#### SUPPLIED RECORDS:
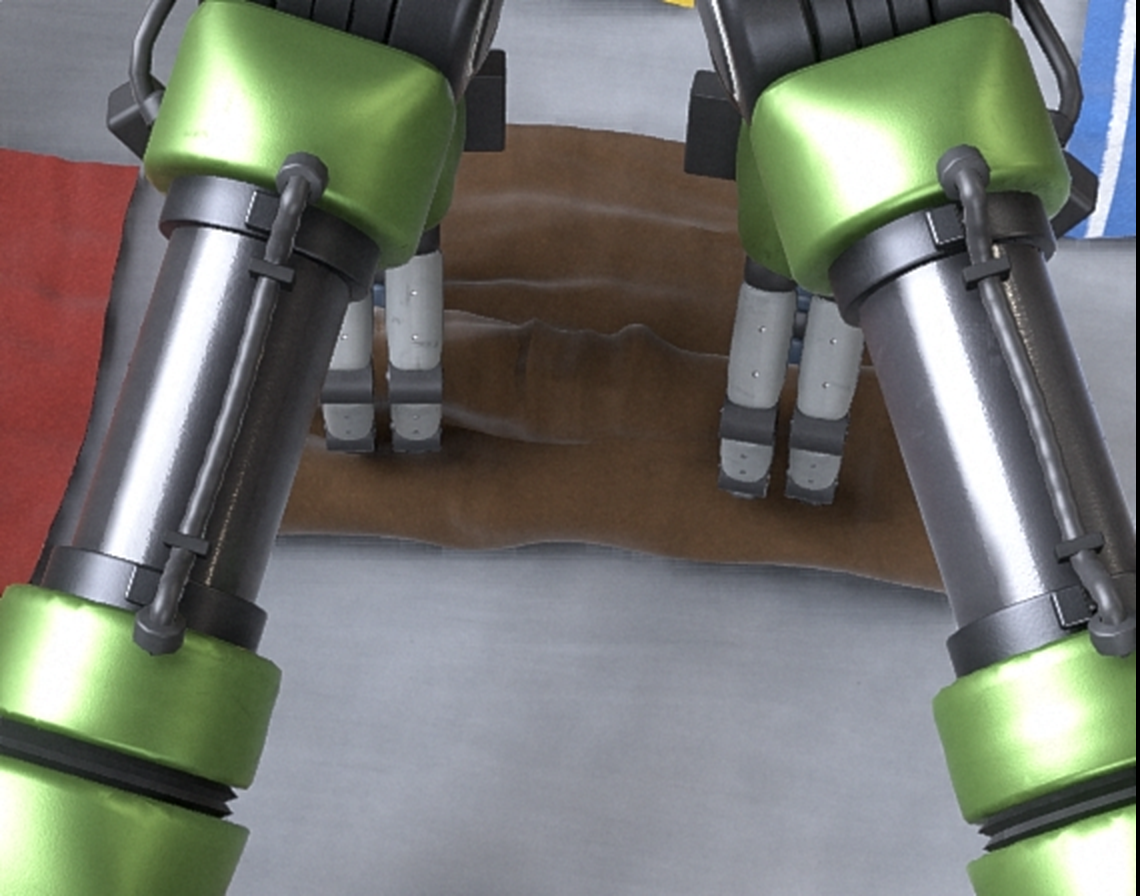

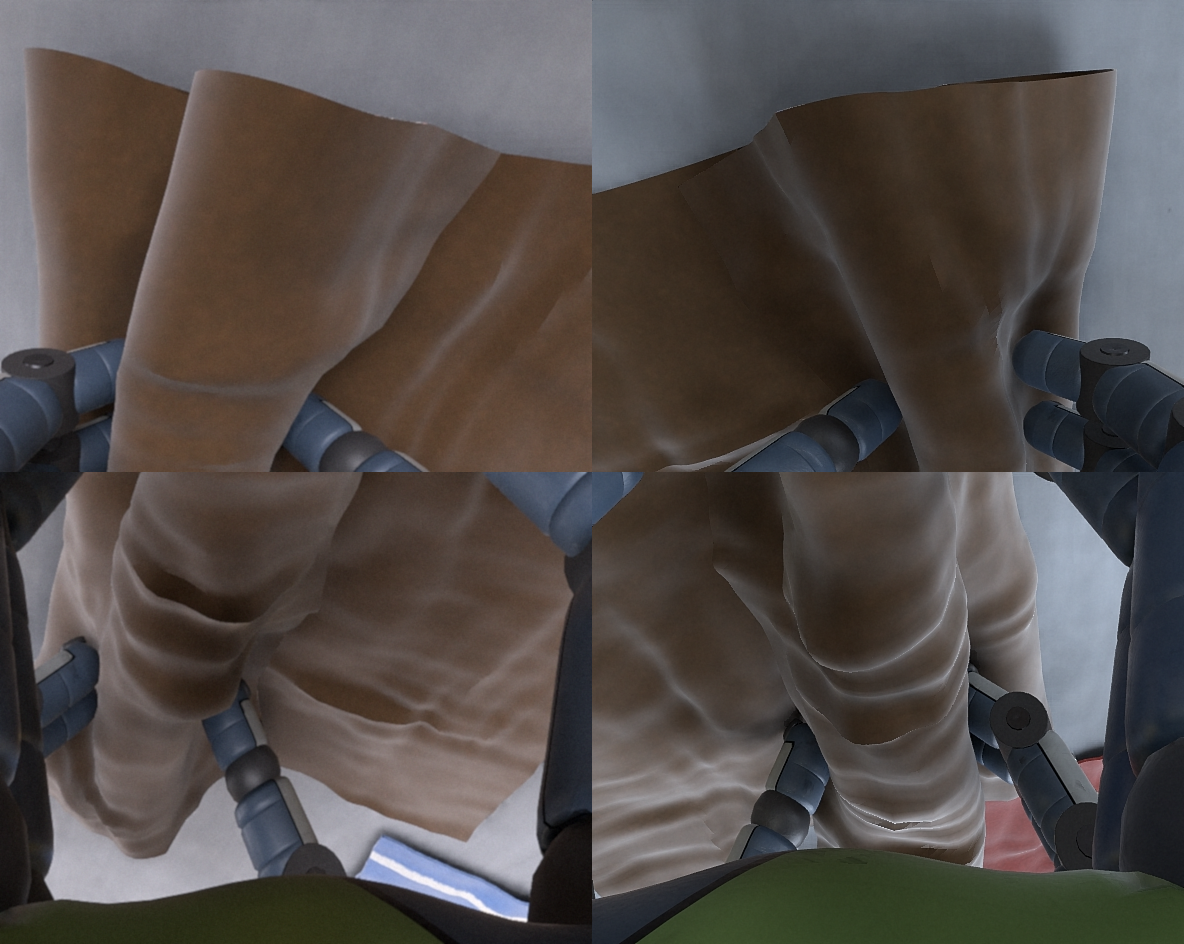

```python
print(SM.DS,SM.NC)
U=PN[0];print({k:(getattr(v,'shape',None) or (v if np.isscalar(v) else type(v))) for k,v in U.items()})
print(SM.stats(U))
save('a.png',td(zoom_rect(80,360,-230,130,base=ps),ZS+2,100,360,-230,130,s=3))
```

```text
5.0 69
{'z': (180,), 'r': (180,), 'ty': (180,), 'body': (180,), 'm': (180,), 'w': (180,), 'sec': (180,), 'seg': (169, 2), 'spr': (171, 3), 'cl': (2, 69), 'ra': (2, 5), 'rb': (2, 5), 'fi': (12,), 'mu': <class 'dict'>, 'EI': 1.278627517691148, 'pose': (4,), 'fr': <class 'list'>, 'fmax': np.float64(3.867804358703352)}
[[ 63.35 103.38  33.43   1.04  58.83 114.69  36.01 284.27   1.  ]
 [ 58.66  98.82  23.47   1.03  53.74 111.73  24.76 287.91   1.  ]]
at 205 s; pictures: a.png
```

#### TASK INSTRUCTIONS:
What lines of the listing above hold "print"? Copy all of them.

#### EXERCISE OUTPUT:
print(SM.DS,SM.NC)
U=PN[0];print({k:(getattr(v,'shape',None) or (v if np.isscalar(v) else type(v))) for k,v in U.items()})
print(SM.stats(U))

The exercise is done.